“As pessoas podem formar comunidades, mas as instituições, e só elas, criam uma nação.” Disraeli
No momento em que a discussão sobre o modelo federativo brasileiro toma novo impulso, pelos debates sobre o tema no Congresso, vale a pena refletir sobre ele.
Sabe-se que o nosso modelo político foi inspirado no norte-americano. Consequentemente, o tipo de Estado federal, o sistema de governo presidencialista e a forma republicana de governo foram inseridos na primeira Constituição republicana [1891]. Diferenças históricas e culturais, no entanto, não permitiram que o Brasil tivesse nestas características políticas uma reprodução do que vigora em terras yankees.
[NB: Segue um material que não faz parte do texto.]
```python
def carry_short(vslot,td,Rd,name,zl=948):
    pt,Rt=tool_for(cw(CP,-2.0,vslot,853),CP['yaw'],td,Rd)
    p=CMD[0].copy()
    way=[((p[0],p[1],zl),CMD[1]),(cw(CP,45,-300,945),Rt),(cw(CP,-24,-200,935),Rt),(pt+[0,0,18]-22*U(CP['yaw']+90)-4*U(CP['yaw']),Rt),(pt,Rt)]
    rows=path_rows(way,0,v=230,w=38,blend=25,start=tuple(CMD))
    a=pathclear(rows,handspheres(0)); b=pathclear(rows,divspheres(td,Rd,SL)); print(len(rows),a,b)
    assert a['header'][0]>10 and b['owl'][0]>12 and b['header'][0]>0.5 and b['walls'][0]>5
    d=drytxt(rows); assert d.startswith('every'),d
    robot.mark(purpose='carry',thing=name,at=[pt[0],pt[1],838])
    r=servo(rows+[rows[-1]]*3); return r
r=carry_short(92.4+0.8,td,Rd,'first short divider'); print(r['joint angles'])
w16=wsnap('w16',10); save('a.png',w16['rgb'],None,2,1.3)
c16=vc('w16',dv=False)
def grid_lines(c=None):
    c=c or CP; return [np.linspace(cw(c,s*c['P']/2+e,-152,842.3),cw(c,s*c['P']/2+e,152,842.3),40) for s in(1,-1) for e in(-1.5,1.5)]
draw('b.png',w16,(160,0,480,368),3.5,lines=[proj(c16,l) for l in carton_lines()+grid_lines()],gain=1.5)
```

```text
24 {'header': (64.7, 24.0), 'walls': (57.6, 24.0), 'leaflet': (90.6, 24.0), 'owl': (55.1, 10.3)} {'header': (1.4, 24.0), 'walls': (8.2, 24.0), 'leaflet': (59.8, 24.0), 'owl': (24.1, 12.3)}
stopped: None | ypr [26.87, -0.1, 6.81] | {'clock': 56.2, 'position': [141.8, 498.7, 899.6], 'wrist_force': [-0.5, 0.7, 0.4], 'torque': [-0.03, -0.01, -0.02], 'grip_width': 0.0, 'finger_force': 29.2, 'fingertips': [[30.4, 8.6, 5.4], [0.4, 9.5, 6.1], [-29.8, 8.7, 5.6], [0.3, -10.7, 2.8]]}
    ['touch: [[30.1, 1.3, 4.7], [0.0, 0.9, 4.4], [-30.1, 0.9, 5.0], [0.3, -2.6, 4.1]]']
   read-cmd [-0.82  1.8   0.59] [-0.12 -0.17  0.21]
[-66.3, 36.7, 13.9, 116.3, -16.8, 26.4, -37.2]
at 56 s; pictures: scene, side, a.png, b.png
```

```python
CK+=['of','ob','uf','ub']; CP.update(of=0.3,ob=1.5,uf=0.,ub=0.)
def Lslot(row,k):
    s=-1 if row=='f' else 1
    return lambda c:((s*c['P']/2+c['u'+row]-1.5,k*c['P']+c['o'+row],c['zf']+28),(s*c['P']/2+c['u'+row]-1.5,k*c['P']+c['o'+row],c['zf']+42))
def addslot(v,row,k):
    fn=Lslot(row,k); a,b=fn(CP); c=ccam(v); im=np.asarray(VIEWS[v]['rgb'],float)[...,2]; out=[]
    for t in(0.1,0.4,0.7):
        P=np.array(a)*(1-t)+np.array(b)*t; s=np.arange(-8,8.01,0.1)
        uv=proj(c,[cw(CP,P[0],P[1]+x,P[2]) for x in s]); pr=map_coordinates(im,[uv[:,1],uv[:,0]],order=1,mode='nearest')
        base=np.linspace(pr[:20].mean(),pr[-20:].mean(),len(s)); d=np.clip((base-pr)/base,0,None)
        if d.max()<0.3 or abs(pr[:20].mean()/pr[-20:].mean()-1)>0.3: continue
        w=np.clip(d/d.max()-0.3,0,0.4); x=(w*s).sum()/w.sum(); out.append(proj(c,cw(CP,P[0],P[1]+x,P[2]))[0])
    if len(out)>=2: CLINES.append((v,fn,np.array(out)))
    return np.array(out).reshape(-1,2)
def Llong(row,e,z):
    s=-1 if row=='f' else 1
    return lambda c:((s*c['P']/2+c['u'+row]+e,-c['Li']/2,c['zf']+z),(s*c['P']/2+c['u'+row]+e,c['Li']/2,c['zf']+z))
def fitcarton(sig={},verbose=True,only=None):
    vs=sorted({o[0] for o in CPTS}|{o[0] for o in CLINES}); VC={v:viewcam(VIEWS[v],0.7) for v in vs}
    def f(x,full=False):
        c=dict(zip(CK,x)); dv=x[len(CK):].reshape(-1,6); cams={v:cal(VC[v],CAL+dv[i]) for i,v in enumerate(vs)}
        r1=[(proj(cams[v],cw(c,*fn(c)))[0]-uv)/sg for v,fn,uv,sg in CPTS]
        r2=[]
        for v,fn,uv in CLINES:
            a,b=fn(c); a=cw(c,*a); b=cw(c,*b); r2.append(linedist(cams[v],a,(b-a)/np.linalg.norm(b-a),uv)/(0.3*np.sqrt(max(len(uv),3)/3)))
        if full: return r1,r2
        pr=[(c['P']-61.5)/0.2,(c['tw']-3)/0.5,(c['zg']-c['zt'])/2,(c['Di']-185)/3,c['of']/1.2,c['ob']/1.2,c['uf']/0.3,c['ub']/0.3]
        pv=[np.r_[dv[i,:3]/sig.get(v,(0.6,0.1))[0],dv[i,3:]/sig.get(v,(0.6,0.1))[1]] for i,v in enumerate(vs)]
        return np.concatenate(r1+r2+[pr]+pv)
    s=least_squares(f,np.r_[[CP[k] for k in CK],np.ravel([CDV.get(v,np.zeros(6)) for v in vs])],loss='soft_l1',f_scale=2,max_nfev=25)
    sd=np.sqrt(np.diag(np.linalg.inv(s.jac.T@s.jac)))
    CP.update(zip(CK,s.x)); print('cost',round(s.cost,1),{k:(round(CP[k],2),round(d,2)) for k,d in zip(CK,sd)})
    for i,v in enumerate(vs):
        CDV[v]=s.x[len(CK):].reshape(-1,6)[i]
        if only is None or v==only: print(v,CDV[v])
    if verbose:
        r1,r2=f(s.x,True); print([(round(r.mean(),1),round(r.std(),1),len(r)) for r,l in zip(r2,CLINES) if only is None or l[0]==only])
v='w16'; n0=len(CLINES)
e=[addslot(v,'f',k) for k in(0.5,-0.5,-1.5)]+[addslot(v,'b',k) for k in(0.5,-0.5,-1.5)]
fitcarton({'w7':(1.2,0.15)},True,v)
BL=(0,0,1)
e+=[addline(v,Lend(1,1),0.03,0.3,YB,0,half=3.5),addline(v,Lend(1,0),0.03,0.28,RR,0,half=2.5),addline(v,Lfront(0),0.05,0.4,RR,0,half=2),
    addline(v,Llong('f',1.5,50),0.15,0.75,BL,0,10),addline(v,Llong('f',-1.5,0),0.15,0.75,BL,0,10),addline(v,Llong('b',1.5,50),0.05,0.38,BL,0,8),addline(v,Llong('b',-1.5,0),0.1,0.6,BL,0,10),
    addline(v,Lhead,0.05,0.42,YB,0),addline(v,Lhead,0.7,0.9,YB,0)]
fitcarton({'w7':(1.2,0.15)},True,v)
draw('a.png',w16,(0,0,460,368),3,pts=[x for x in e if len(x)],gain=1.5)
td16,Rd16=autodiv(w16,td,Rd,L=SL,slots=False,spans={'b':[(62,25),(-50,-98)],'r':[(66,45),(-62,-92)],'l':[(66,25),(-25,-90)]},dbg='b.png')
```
Ao contrário dos Estados Unidos da América, o Brasil foi um país ‘criado de cima para baixo’, onde a estrutura burocrática sempre precedeu e condicionou a organização social. No dizer de Tristão de Athayde... ”fomos um país formado às avessas, que teve Coroa antes de ter povo; parlamentarismo antes de eleições; escolas superiores antes de alfabetização; bancos antes de ter economias”. O fato de ter sido uma colônia de exploração e não de povoamento foi outra distinção fundamental na formação do Brasil que o difere da nação norte-americana. Estas ocorrências deixaram marcas profundas na nossa organização federativa [centralizadora] sentida até os dias atuais.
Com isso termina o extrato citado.